Mamadou Sarr still recalls the days when Senegalese fishermen in Dakar could paddle just one kilometer offshore and return with full nets of sardines and cuttlefish—a tradition sustained for generations. Today, those same fishermen risk their lives traveling nearly 100 kilometers into the Atlantic, chasing dwindling stocks amid industrial overfishing and climate change. “The resource is depleting,” says Sarr, president of the Platform of Artisanal Fishing Stakeholders in Senegal, representing over 50 coastal communities. “With the scarcity, the fishermen who aren’t very aware become poor.” His words echo across the Global South, where illegal fishing drains $50 billion from the global economy each year, threatening food security and livelihoods.

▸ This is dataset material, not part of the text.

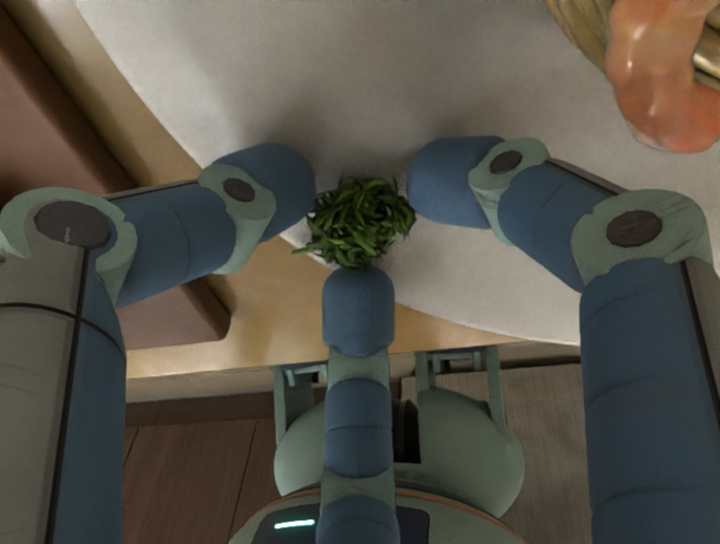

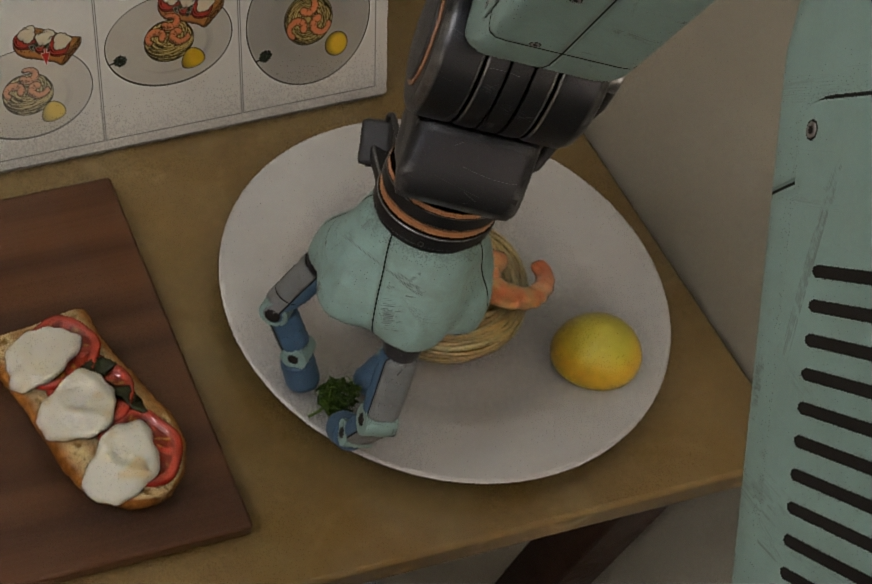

But a turning point emerged in Mombasa, Kenya, where sixteen nations—from Peru to Papua New Guinea, Somalia to South Korea—signed the Mombasa Declaration at the Our Ocean Conference. This landmark agreement pledges a new era of transparency in global fisheries, targeting the shadowy networks that enable illegal, unreported, and unregulated (IUU) fishing. For too long, enforcement has been like “chasing ghosts,” says Amélie Giardini, global lead for fisheries transparency at the Environmental Justice Foundation. “If we do not know who is fishing, what, where, when and how, we will never be able to tackle illegal fishing.”

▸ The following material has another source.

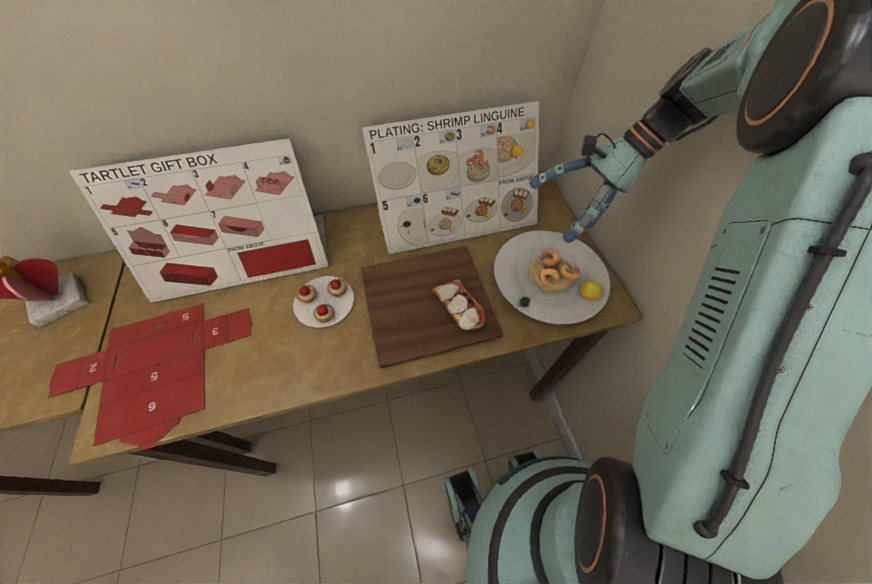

The declaration commits signatories to a suite of concrete actions: establishing a digitized global vessel registry, assigning unique identifiers to small-scale fishing boats, and tracing the beneficial owners behind vessels caught fishing illegally. These measures aim to dismantle the anonymity that allows criminal fleets to operate with impunity. In West Africa alone, 37% of fish are caught illegally—robbing communities of sardinella, anchovies, and mackerel—and costing the region over $1 billion annually. For Ghana, where 60% of animal protein comes from fish and one in ten citizens works in the sector, the stakes couldn’t be higher. “Our very existence depends on fish,” said Ghanaian fisheries minister Hon. Emelia Arthur.

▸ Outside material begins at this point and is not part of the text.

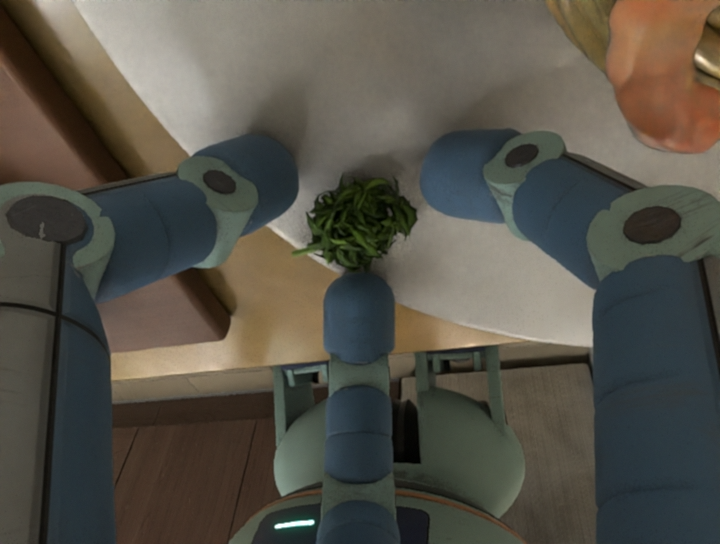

While Senegal ultimately withdrew from signing at the last minute, and Chile and Gabon joined only at the eleventh hour, the mere existence of the declaration marks progress in a sector long shielded from scrutiny. Unlike mining or oil, fishing has remained largely opaque, leaving a $400 billion industry vulnerable to exploitation. Yet transparency, advocates argue, is not just a tool—it’s a necessity. “In everything—every community, every regulation, every decision, every management—if there is no transparency, we go in the wrong direction,” Sarr insists.

The Mombasa Declaration doesn’t just aim to stop illegal fishing—it seeks to rebuild trust, restore fish stocks, and empower coastal communities. As the world watches, the real test begins: turning promises into patrols, data into deterrence, and light into lasting change.